Why aren’t the people who oversaw the collapse of Christianity’s numbers to blame? Why are people so unwilling to consider alternative approaches? I mean, these are very, very rhetorical questions, and I know the answers. But I do think it all comes down to bourgeois-ness. Bougieness is killing Christianity, and that means that it would be at least a good start, I think, to consider ditching anything that smells like the approach political conservatives have been taking for the past decades.
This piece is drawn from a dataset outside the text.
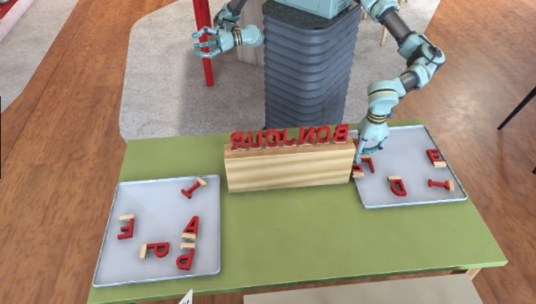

Lots to think about, as usual, but I think your theory is not as universally applicable as you think. For example, how does a Catholic “fight” in his parish, in the way you suggest? I have no doubt that Catholics who are orthodox ought to stand up more than they do, but note from the reader’s letter that a lot of people in that particular parish do not want orthodox Catholicism. It is really difficult as Catholics (Orthodox would have very similar problems) to work outside the system, because we all believe that the institutional Church is irreplaceable.

One useful and practical response would be to do with the Tipi Loschi did. They are the Italian lay Catholics I wrote about in my book. They didn’t wait around for the Church to get its act together. They built something on their own — and went out and established a relationship with the monks of Norcia. What’s wrong with that?